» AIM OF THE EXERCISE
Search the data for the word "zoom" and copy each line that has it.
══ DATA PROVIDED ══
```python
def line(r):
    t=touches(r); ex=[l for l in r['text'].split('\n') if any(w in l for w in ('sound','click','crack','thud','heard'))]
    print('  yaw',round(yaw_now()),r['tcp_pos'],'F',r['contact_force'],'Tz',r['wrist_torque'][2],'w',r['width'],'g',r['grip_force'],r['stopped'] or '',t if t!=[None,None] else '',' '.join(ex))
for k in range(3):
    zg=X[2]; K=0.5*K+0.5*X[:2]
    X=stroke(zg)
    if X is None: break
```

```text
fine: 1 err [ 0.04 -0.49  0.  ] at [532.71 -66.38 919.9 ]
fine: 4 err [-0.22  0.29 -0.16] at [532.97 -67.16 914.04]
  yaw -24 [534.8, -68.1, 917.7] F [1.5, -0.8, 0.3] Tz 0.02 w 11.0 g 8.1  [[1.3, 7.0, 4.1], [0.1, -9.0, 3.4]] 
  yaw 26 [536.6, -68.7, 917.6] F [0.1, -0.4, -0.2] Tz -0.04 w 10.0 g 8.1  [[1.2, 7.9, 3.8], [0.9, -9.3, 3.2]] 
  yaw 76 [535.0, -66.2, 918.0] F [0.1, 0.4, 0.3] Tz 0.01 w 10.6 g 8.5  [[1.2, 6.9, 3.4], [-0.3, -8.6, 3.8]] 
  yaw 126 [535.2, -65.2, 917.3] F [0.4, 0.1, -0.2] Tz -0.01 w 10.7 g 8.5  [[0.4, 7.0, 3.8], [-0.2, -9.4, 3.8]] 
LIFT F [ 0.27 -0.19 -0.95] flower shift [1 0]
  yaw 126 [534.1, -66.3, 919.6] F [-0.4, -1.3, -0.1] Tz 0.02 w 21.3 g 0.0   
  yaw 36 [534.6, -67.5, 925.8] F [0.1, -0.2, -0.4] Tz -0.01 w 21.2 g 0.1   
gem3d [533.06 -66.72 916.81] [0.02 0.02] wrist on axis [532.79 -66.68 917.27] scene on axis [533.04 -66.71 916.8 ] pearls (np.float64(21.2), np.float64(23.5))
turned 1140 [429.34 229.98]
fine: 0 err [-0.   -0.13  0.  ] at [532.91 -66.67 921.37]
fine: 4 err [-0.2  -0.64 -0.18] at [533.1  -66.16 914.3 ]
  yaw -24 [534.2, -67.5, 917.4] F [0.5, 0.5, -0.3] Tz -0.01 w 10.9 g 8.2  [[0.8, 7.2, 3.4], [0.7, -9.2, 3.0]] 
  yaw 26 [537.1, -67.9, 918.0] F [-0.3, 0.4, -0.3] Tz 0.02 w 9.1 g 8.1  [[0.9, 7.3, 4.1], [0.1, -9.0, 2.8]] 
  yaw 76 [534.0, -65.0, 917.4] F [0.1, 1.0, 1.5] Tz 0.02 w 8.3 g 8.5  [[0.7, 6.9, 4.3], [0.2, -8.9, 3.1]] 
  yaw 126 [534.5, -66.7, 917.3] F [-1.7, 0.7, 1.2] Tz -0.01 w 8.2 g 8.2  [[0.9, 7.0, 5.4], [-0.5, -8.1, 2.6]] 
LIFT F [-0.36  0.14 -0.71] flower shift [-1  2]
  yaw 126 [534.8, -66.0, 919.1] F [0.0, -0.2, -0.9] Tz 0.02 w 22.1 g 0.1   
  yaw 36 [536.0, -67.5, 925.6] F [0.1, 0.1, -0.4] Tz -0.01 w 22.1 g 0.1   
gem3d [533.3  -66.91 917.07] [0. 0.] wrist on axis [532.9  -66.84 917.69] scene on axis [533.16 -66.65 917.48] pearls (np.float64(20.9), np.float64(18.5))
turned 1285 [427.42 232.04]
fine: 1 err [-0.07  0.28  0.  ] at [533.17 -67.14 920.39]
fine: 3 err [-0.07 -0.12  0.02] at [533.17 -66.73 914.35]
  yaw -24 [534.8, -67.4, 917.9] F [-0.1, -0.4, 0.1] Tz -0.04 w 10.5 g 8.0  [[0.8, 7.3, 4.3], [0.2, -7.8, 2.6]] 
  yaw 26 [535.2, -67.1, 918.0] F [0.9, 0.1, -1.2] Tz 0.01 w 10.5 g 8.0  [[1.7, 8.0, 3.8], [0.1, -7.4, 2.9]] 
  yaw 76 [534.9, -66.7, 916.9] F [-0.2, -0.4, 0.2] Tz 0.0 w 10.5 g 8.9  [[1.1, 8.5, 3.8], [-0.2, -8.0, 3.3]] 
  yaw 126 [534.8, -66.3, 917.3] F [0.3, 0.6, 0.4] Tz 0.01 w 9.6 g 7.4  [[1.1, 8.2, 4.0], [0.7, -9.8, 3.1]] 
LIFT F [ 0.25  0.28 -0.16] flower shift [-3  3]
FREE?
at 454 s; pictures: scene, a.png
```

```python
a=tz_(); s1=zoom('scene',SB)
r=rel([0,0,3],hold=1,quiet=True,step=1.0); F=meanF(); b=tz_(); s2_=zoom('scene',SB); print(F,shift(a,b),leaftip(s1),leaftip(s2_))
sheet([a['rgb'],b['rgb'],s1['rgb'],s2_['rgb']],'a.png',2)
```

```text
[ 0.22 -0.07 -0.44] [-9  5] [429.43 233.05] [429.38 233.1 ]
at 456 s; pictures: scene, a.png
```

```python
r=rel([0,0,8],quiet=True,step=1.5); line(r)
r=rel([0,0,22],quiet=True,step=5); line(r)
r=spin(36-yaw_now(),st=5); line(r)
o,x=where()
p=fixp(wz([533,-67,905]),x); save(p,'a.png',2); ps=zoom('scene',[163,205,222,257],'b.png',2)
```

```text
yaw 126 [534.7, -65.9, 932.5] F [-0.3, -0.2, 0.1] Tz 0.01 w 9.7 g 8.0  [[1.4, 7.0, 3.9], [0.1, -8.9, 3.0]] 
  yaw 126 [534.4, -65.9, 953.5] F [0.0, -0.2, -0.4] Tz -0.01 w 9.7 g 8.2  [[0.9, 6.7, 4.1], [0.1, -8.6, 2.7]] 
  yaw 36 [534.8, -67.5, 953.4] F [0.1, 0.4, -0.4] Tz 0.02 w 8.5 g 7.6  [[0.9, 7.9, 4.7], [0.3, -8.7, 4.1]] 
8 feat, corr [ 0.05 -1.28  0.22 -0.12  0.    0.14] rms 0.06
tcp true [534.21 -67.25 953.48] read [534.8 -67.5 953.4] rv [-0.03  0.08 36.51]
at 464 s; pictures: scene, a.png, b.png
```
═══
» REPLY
a=tz_(); s1=zoom('scene',SB)
r=rel([0,0,3],hold=1,quiet=True,step=1.0); F=meanF(); b=tz_(); s2_=zoom('scene',SB); print(F,shift(a,b),leaftip(s1),leaftip(s2_))
p=fixp(wz([533,-67,905]),x); save(p,'a.png',2); ps=zoom('scene',[163,205,222,257],'b.png',2)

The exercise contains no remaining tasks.